CVE Alert: CVE-2025-12198 – n/a – dnsmasq

CVE-2025-12198

HIGHNo exploitation known

A vulnerability has been found in dnsmasq up to 2.73rc6. Affected is the function parse_hex of the file src/util.c of the component Config File Handler. The manipulation of the argument i leads to heap-based buffer overflow. Local access is required to approach this attack. The exploit has been disclosed to the public and may be used. The vendor was contacted early about this disclosure but did not respond in any way.

CVSS v3.1 (7.8)
Vendor
n/a
Product
dnsmasq
Versions
2.73rc1 | 2.73rc2 | 2.73rc3 | 2.73rc4 | 2.73rc5 | 2.73rc6
CWE
CWE-122, Heap-based Buffer Overflow
Vector
CVSS:3.1/AV:L/AC:L/PR:L/UI:N/S:U/C:H/I:H/A:H/E:P/RL:X/RC:R
Published
2025-10-27T00:58:12.511Z
Updated
2025-10-27T00:58:12.511Z

AI Summary Analysis

Risk verdict

High risk: publicly disclosed exploit exists for dnsmasq, with local-access prerequisites and high impact on confidentiality, integrity, and availability.

Why this matters

Dnsmasq is widely deployed in routers, gateways, and embedded devices, often exposed to trusted networks. An attacker with local access can trigger a heap-based overflow in the Config File Handler, potentially gaining code execution or causing service disruption without user interaction. The combination of a public exploit and high impact elevates urgency for affected environments.

Most likely attack path

An attacker who already has local access crafts input data fed to the Config File Handler (parse_hex) to overflow the heap. The exploit does not require user interaction and works against privileged processes, enabling potential code execution on the host. Lateral movement is plausible only if the compromised host offers network-facing services, but the vulnerability itself is local-to-host (Scope not expanding beyond the device).

Who is most exposed

Devices relying on dnsmasq—particularly routers, IoT gateways, and other network appliances in consumer and SMB environments—are most at risk, especially where dnsmasq processes untrusted config data or DHCP-provided inputs.

Detection ideas

  • Logs or crash dumps from dnsmasq indicating heap corruption or segmentation faults.
  • Unusual memory usage or repeated crashes tied to config parsing events.
  • Known exploit signatures or IOC patterns from public advisories.
  • Anomalous config-file activity on devices running dnsmasq.

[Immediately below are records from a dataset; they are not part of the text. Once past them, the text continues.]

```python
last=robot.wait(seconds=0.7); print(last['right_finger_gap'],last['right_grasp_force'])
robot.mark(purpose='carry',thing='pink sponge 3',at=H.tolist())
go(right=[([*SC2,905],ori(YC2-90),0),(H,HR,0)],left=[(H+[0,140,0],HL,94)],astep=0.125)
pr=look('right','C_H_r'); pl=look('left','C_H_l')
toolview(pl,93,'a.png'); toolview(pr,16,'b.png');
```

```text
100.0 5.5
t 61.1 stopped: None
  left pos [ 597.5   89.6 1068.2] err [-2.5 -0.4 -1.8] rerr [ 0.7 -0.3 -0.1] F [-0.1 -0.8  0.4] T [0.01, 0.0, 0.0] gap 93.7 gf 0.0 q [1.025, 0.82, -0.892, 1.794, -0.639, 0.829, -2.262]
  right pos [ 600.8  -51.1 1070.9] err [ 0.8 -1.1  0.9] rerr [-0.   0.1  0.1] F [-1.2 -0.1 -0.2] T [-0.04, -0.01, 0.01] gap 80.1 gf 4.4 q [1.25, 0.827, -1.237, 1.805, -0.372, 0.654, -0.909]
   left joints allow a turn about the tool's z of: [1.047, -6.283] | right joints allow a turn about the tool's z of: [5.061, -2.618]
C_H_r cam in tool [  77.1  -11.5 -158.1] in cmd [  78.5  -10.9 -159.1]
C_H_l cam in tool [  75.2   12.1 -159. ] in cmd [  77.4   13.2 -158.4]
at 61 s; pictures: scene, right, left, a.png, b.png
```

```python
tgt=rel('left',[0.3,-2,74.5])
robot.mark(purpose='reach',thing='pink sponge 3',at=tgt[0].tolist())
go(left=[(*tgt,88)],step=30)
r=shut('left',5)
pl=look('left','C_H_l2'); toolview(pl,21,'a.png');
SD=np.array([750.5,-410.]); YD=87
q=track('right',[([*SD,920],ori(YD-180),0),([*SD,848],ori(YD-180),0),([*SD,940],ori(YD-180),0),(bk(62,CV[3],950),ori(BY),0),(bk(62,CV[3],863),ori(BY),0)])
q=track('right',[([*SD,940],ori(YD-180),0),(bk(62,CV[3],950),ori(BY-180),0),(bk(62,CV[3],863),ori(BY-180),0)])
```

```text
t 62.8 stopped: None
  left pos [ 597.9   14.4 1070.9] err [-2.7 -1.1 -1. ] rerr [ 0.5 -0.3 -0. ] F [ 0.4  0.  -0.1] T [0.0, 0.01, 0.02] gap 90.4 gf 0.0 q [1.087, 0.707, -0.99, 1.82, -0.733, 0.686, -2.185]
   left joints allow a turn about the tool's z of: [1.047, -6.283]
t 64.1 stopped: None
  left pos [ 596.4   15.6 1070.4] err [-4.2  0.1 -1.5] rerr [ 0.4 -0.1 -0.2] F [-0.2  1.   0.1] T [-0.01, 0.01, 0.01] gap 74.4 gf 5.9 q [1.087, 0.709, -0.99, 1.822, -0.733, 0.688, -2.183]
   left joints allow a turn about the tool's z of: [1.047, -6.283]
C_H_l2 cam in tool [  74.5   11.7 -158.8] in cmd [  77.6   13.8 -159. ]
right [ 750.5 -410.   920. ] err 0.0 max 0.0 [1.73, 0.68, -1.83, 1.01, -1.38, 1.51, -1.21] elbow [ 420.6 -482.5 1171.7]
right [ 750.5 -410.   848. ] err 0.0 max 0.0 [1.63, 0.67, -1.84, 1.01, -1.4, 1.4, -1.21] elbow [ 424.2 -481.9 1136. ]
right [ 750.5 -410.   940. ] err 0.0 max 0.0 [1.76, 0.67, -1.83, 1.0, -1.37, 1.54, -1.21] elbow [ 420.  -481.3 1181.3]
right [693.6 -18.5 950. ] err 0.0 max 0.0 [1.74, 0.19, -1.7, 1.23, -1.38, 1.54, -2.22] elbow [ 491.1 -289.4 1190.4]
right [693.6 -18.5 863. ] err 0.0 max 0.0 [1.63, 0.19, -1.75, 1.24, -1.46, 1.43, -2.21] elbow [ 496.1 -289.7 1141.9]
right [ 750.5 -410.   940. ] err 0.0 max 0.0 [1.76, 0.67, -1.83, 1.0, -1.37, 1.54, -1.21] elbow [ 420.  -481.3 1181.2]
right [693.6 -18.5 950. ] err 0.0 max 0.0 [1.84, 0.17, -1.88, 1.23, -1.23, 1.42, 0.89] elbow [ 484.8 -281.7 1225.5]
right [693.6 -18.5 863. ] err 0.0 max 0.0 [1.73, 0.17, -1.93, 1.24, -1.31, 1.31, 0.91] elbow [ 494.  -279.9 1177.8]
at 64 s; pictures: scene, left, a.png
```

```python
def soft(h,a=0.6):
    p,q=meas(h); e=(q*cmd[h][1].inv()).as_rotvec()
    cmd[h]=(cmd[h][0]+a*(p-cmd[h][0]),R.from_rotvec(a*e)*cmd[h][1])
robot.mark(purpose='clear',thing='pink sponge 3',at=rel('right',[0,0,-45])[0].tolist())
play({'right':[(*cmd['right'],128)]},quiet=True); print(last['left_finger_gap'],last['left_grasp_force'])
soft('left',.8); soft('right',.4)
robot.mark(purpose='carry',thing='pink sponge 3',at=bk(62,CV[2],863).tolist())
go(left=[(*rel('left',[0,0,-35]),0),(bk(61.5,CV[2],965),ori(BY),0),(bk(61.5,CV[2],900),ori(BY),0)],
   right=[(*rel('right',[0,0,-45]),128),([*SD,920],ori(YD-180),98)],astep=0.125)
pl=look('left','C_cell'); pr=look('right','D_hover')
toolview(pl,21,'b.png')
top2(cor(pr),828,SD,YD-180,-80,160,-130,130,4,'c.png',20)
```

Mitigation and prioritisation

  • Apply patched dnsmasq releases or vendor-supplied updates that fix the heap overflow.
  • Restrict local access to devices running dnsmasq; disable or isolate dnsmasq on interfaces exposed to untrusted networks where feasible.
  • Implement strict input controls for any data parsed by Config File Handler; consider validating or sanitising hex data prior to processing.
  • Enable and monitor crash reporting and auto-recovery logs; deploy vendor advisories promptly.
  • If no patch is available, consider temporary mitigations such as disabling the vulnerable feature or migrating to a different DNS service on affected devices.